O povo não buscava consolo para o luto, queria salvatério para os vivos. Zé Luiz sentara-se no banco, na varanda, lavado em pranto: não existe nada mais importuno, mais insuportável do que um homem chorando, perdidas a vergonha e a presunção, despido da condição de macho.

Zilda repetiu, elevando a voz para ser ouvida e obter resposta:

- Se alastrou.

O Capitão amassava com os dedos um bolo de feijão com
farinha:

- Diz-que outro parente de sia Leocádia está arriado. É homem ou mulher? Tu sabe? - Os estancianos na sexta-feira haviam enterrado o moço Tancredo.
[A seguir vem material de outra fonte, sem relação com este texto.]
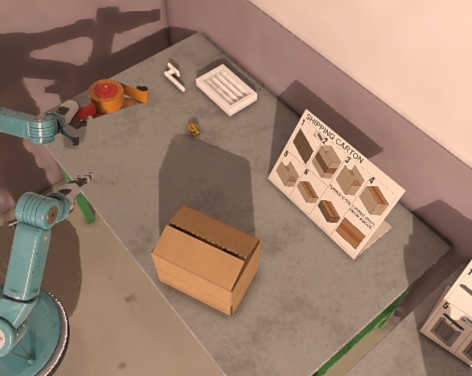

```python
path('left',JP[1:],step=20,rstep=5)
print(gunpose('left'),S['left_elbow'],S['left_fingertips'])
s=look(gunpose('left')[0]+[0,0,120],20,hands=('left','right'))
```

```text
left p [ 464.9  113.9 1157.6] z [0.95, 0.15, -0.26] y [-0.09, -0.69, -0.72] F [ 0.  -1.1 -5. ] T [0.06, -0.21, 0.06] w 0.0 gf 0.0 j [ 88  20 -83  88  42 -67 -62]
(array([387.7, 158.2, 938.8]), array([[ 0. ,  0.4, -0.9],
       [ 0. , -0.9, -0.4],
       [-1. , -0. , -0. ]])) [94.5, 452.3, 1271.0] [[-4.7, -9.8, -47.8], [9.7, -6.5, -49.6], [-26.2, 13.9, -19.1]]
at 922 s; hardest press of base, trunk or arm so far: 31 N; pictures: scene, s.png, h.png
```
- Um menino, Mariozinho, de seus dez anos, não tinha mais. Não saía daqui, era carne e unha com Peba.

- Tu fala como se ele já tivesse morrido.

- Deus me perdoe! Não quero agourar ninguém mas ocê já viu algum se salvar? Nunca soube de nenhum.

Baixou os olhos para o prato de flandre, revolveu a comida com a colher:

- Ando agoniada por causa dos meninos. O que é que ocê acha? Não era mais melhor pegar neles e ir pra roça? Até passar.

O Capitão correu a vista pela criançada que, desatenta à conversa, comia com vontade, uns na mesa, outros sentados no chão. Depois encarou a mulher:

- Tu já reparou quanta casa fechada, quanta gente já foi embora? Se nós se retira, se tu for pra roça com os meninos, no outro dia não fica mais ninguém em Tocaia Grande. Nós não pode fazer isso.

Zilda largou a colher, ergueu os olhos para ele:

- Tomei filhos de outras pra criar.

- Aqui é a casa deles e daqui nós não vai sair. Ninguém.
- Limpou as mãos sujas de comida, uma na outra: - A não ser que seja pro cemitério.

Zilda balançou a cabeça, em concordância: não estavam discutindo, apenas conversando. Conhecia o marido e sua maneira de pensar: quem tem mando e autoridade, tem obrigações.

De nada adiantaria argumentar, menos ainda se opor.

Cumprira sua parte, expusera seus temores: a ele competia decidir, a ela obedecer.